Ingrat, heureux de son intelligence, rejoignit son frère qui lui demanda, « alors tu as trouvé ta bourse ? »

« Non mon frère, je crois que je l’ai perdu au village, et on est trop loin maintenant pour la chercher, laisse tomber, on rentre »

Quand ils sont arrivés à leurs village, leur père les interpella, « mes fils, dieu soit loué, vous êtes enfin arrivés »

« Qu’est-ce qu’il y’a père » s’inquiéta gras

« Nos moutons, ils sont tous morts de faim »

« Quoi ! Père tu ne pouvais pas faire attention avec les maigres rations qu’on avait ?, c’est de ta faute si nos moutons sont tous morts » gronda ingrat

« Ne t’inquiètes pas père, que la volonté de dieu soit faite, on trouvera une solution »

« Quelle solution tu vas trouver ? De toute façon, moi je pars, je ne resterais pas avec vous pour mourir de faim » termina ingrat qui tourna les talons laissant ses tristes parent avec son frère gras, « heureusement j’ai pu avoir quelques argents pour acheter des moutons et refaire ma propre ferme » pensa ingrat

« Qu’allons-nous faire mon fils, on a plus rien, ni moutons, ni argent »

« Ne t’inquiètes pas père, je vais chez le gouverneur, chercher du travail, tout ira bien »

Le lendemain, gras mis sa plus belle tenue et partie chez le gouverneur

« Tu veux quoi ? dit le sentinelle

« Je viens vois le gouverneur »

Vu sa tenue propre et aisée, la sentinelle cru avoir affaire à un des notables du village, « entrez s’il vous plait »

Le gouverneur était entouré de ses disciples « bonjour gouverneur »

« Bonjour noble citoyen, qu’elle est votre doléance »

« Je suis venu chercher du travail »

« Comment un noble monsieur comme vous peut-il  prétendre à un travail ? » s’étonna le gouverneur

« Je suis un pauvre citoyen qui a ses parents à sa charge, et qui n’a même pas le prix d’un déjeuner en sa poche »

« Je ne comprends pas, vous avez l’air d’être très distingué ? »

« mon allure n’est que le signe de la considération que je porte  à la personne très distinguée que je viens voir, et que je me dois de respecter »

Flatté par l’éloquence de gras, le gouverneur dit « c’est quoi ton nom citoyen »

« Je m’appelle Gras monsieur »

« Gras !! Ça me dit quelque chose !ah oui j’ai trouvé » dis le gouverneur, « venez avec moi gras »

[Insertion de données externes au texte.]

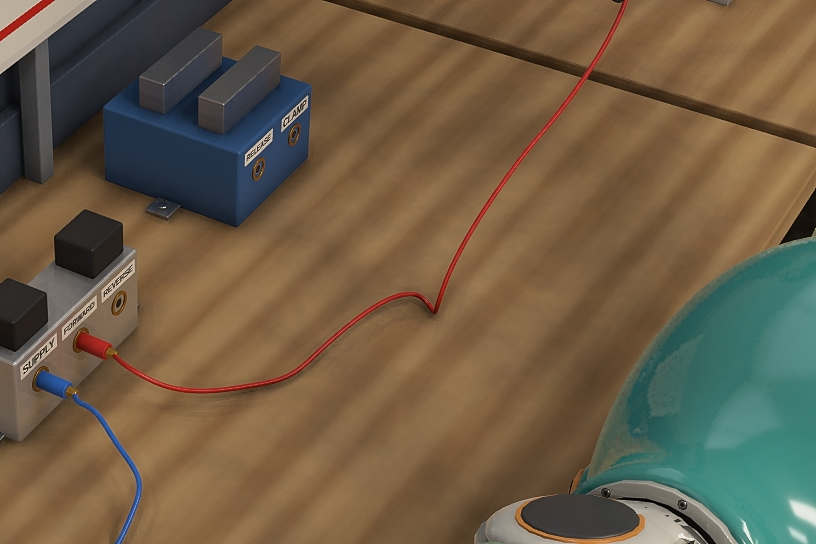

Gras, ne comprenait pas ce que le gouverneur voulait dire, mais le suivi en silence, pensant que sa requête était retenue et que le gouverneur le conduisit à son lieu de travail

« Entrez s’il vous plait »

Gras entra dans une grande et luxuriante salle, il aperçut au fond, un couple de vieux personne. Humble comme il était, il n’osa pas lever les yeux vers eux par respect,

« Regardez père qui nous rend visite » dit le gouverneur en s’adressant au vieux

« Oh, mon fils, heureux de te revoir, dit le vieux monsieur

Etonné, gras releva les yeux et découvrit que le vieux n’était que le berger qu’il avait aidé a récupérer les moutons et a réparer la clôture

«Vous, monsieur ? »

« Oui mon fils, je suis le père du gouverneur, mais j’aime ma vie de berger, c’est ce que j’étais avant que mon fils devienne gouverneur, c’est une longue histoire !

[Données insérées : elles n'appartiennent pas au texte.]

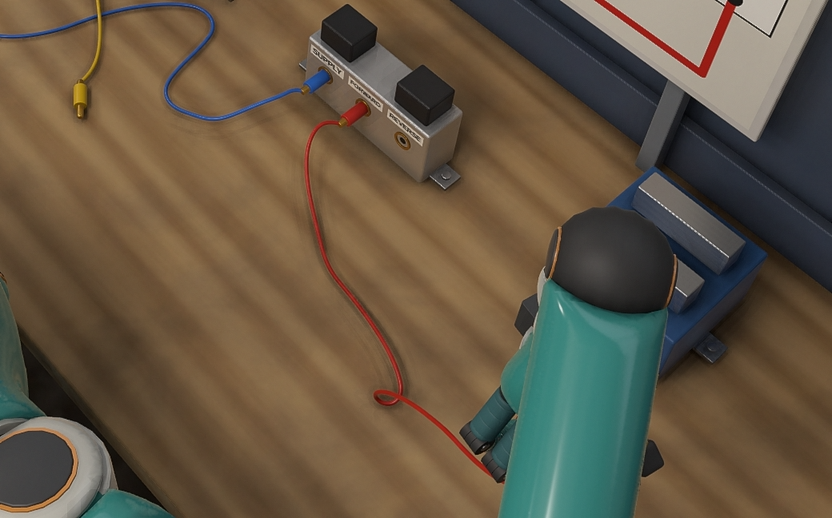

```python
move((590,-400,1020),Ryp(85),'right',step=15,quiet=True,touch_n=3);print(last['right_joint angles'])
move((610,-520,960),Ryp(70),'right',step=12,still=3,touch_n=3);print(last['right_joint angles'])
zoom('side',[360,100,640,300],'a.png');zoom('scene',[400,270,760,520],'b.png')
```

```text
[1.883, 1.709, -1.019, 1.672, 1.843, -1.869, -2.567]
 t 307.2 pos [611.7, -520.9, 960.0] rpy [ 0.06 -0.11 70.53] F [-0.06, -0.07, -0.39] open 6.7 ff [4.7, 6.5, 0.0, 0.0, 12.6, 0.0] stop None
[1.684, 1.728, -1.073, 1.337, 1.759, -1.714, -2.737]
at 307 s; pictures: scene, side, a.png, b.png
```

« Gras », dit le gouverneur, « pour ton amabilité, ton courage, et ta gratitude, je te nomme vice-vizir, j’ai besoin de personne humble et intègre comme toi à mes côtés.

Gras ne croyait pas à ce qui lui arrivait, il les remercia et alla chercher ses parents pour vivre avec lui aux quartiers du gouverneur.

Quant à ingrat, il était parti très loin pour que sa famille ne trouve plus ses traces et ne lui demande pas de partager son maigre butin, bientôt il perdit tous son argent, les deux moutons chétifs qu’il avait acheté étaient morts et il n’avait même pas d’argent pour retourner à son village, il mourut en mendions sur le trottoir de la grande ville, en un piètre soir d’hiver.